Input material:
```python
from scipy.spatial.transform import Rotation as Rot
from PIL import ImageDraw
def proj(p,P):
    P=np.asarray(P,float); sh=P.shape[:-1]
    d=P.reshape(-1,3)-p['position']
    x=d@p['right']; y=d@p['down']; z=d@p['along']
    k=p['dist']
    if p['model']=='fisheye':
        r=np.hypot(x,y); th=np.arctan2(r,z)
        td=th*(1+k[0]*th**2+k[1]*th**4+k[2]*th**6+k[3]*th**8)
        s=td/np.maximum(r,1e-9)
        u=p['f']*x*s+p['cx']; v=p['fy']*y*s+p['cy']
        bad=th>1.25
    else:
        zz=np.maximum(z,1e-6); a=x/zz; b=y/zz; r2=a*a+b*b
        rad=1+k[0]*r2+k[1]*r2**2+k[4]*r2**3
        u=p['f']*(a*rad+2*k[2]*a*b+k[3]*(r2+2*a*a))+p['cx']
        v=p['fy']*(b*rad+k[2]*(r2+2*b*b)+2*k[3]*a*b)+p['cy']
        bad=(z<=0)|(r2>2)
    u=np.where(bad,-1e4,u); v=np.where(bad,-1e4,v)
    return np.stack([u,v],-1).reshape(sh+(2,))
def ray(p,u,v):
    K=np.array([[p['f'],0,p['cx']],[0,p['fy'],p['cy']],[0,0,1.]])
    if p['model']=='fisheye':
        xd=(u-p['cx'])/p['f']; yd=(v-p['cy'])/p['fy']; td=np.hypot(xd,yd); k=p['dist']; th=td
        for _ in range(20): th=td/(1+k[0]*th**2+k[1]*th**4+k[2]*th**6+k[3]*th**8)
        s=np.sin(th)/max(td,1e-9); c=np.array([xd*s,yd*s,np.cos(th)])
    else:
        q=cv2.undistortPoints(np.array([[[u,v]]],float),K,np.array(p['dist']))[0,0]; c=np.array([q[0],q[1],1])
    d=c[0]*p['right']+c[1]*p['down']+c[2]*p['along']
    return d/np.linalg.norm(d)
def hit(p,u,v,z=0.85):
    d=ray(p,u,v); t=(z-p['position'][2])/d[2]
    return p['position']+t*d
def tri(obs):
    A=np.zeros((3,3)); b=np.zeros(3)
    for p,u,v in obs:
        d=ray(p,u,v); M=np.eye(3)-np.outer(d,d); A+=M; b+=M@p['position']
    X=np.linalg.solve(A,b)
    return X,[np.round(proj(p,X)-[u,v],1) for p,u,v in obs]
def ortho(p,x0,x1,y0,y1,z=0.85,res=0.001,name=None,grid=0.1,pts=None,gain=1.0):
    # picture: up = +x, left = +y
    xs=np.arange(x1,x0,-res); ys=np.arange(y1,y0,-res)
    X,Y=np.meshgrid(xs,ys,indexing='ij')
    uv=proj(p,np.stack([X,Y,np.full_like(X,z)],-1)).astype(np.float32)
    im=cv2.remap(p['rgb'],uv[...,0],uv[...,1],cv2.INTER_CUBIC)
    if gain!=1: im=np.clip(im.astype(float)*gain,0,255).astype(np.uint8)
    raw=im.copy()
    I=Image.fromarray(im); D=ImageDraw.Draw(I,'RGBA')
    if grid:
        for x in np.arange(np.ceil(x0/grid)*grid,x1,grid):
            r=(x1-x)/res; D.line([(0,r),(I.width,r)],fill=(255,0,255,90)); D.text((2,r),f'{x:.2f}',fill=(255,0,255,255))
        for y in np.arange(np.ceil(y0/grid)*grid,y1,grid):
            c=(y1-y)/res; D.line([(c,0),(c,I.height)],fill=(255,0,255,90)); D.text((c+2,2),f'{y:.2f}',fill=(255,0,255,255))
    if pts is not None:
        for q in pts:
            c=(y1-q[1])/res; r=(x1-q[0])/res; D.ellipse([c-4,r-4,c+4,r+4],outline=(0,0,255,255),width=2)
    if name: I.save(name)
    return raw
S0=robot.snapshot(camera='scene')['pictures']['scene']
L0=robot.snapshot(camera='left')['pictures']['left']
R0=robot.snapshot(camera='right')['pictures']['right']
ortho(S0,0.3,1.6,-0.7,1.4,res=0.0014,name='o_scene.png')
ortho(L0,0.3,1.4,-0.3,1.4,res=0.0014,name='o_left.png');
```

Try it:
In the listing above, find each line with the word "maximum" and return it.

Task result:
        s=td/np.maximum(r,1e-9)
        zz=np.maximum(z,1e-6); a=x/zz; b=y/zz; r2=a*a+b*b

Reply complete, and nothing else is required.